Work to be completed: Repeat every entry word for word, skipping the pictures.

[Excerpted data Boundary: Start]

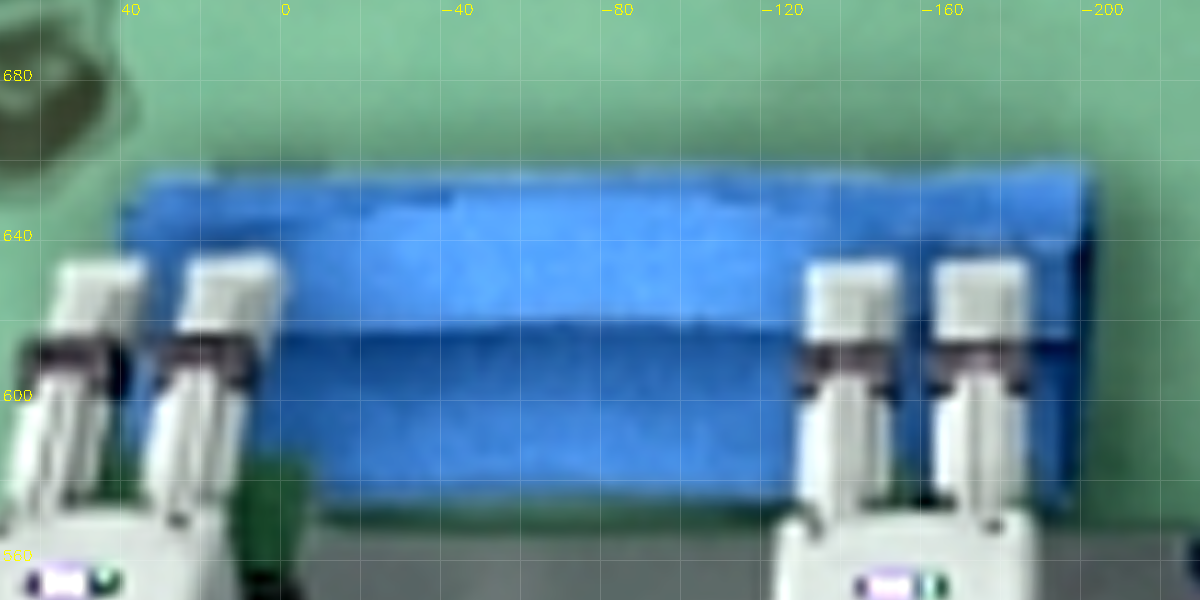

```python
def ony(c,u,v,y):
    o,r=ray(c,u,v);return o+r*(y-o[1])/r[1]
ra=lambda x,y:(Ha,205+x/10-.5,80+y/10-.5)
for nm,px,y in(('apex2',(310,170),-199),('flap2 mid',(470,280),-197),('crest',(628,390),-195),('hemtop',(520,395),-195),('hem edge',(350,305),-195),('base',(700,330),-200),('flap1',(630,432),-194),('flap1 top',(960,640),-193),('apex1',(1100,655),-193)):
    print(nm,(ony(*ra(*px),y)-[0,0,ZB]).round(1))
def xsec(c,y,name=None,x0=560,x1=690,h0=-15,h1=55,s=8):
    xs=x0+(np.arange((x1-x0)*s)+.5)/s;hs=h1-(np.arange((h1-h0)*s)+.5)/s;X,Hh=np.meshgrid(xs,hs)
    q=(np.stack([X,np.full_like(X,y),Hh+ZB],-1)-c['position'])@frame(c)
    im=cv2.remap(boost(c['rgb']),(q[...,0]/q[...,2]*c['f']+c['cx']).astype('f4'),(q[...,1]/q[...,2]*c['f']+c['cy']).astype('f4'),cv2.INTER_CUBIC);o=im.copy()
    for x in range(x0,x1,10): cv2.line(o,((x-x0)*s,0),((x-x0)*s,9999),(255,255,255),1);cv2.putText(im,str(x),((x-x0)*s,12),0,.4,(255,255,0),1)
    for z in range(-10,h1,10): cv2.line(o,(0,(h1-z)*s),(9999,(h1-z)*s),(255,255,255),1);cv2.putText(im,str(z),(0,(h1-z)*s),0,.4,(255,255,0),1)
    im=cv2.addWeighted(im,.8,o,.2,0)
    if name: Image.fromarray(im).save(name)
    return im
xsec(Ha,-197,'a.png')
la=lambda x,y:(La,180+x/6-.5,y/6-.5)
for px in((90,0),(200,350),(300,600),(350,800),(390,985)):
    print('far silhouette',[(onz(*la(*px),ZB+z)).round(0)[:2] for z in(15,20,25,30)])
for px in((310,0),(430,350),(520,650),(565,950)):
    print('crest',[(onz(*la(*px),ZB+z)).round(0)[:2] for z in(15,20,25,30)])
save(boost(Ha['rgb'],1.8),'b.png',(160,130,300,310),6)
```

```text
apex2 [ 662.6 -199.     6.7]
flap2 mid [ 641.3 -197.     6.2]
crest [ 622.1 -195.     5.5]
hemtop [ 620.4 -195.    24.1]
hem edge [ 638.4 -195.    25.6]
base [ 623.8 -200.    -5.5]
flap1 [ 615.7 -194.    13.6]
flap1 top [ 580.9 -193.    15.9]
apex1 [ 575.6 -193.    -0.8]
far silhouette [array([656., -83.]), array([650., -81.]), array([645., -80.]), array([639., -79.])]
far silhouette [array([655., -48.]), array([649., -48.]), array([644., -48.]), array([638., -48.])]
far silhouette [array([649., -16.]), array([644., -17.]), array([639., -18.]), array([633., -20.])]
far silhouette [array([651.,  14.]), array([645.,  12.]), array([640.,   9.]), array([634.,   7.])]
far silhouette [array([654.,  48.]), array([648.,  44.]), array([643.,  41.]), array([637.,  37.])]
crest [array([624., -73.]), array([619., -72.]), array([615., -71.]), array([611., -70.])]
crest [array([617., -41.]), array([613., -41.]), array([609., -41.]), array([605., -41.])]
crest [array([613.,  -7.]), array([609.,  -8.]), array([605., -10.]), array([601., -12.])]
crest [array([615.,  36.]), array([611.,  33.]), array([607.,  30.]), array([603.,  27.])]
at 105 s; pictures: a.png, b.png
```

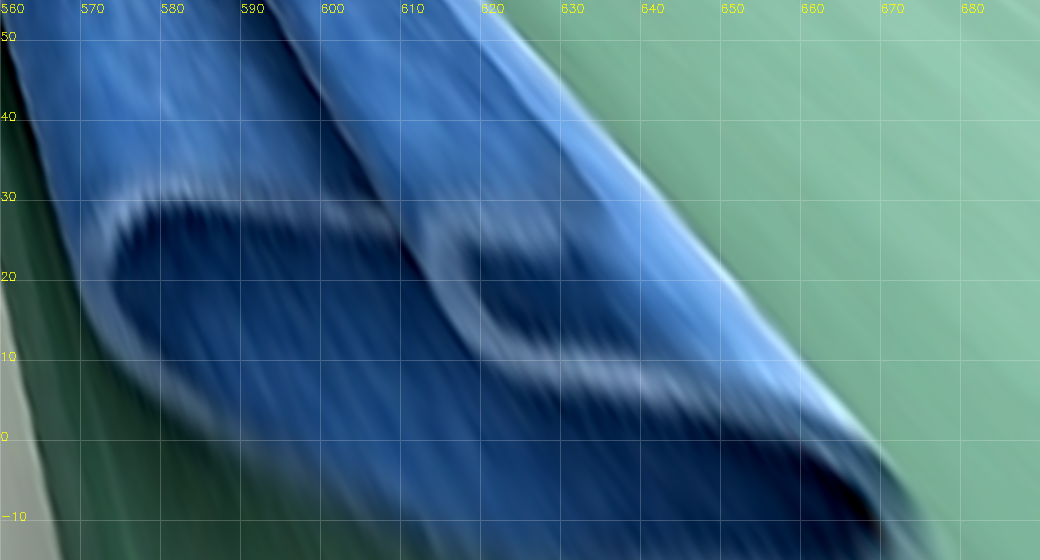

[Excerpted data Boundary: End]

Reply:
```python
def ony(c,u,v,y):
    o,r=ray(c,u,v);return o+r*(y-o[1])/r[1]
ra=lambda x,y:(Ha,205+x/10-.5,80+y/10-.5)
for nm,px,y in(('apex2',(310,170),-199),('flap2 mid',(470,280),-197),('crest',(628,390),-195),('hemtop',(520,395),-195),('hem edge',(350,305),-195),('base',(700,330),-200),('flap1',(630,432),-194),('flap1 top',(960,640),-193),('apex1',(1100,655),-193)):
    print(nm,(ony(*ra(*px),y)-[0,0,ZB]).round(1))
def xsec(c,y,name=None,x0=560,x1=690,h0=-15,h1=55,s=8):
    xs=x0+(np.arange((x1-x0)*s)+.5)/s;hs=h1-(np.arange((h1-h0)*s)+.5)/s;X,Hh=np.meshgrid(xs,hs)
    q=(np.stack([X,np.full_like(X,y),Hh+ZB],-1)-c['position'])@frame(c)
    im=cv2.remap(boost(c['rgb']),(q[...,0]/q[...,2]*c['f']+c['cx']).astype('f4'),(q[...,1]/q[...,2]*c['f']+c['cy']).astype('f4'),cv2.INTER_CUBIC);o=im.copy()
    for x in range(x0,x1,10): cv2.line(o,((x-x0)*s,0),((x-x0)*s,9999),(255,255,255),1);cv2.putText(im,str(x),((x-x0)*s,12),0,.4,(255,255,0),1)
    for z in range(-10,h1,10): cv2.line(o,(0,(h1-z)*s),(9999,(h1-z)*s),(255,255,255),1);cv2.putText(im,str(z),(0,(h1-z)*s),0,.4,(255,255,0),1)
    im=cv2.addWeighted(im,.8,o,.2,0)
    if name: Image.fromarray(im).save(name)
    return im
xsec(Ha,-197,'a.png')
la=lambda x,y:(La,180+x/6-.5,y/6-.5)
for px in((90,0),(200,350),(300,600),(350,800),(390,985)):
    print('far silhouette',[(onz(*la(*px),ZB+z)).round(0)[:2] for z in(15,20,25,30)])
for px in((310,0),(430,350),(520,650),(565,950)):
    print('crest',[(onz(*la(*px),ZB+z)).round(0)[:2] for z in(15,20,25,30)])
save(boost(Ha['rgb'],1.8),'b.png',(160,130,300,310),6)
```

```text
apex2 [ 662.6 -199.     6.7]
flap2 mid [ 641.3 -197.     6.2]
crest [ 622.1 -195.     5.5]
hemtop [ 620.4 -195.    24.1]
hem edge [ 638.4 -195.    25.6]
base [ 623.8 -200.    -5.5]
flap1 [ 615.7 -194.    13.6]
flap1 top [ 580.9 -193.    15.9]
apex1 [ 575.6 -193.    -0.8]
far silhouette [array([656., -83.]), array([650., -81.]), array([645., -80.]), array([639., -79.])]
far silhouette [array([655., -48.]), array([649., -48.]), array([644., -48.]), array([638., -48.])]
far silhouette [array([649., -16.]), array([644., -17.]), array([639., -18.]), array([633., -20.])]
far silhouette [array([651.,  14.]), array([645.,  12.]), array([640.,   9.]), array([634.,   7.])]
far silhouette [array([654.,  48.]), array([648.,  44.]), array([643.,  41.]), array([637.,  37.])]
crest [array([624., -73.]), array([619., -72.]), array([615., -71.]), array([611., -70.])]
crest [array([617., -41.]), array([613., -41.]), array([609., -41.]), array([605., -41.])]
crest [array([613.,  -7.]), array([609.,  -8.]), array([605., -10.]), array([601., -12.])]
crest [array([615.,  36.]), array([611.,  33.]), array([607.,  30.]), array([603.,  27.])]
at 105 s; pictures: a.png, b.png
```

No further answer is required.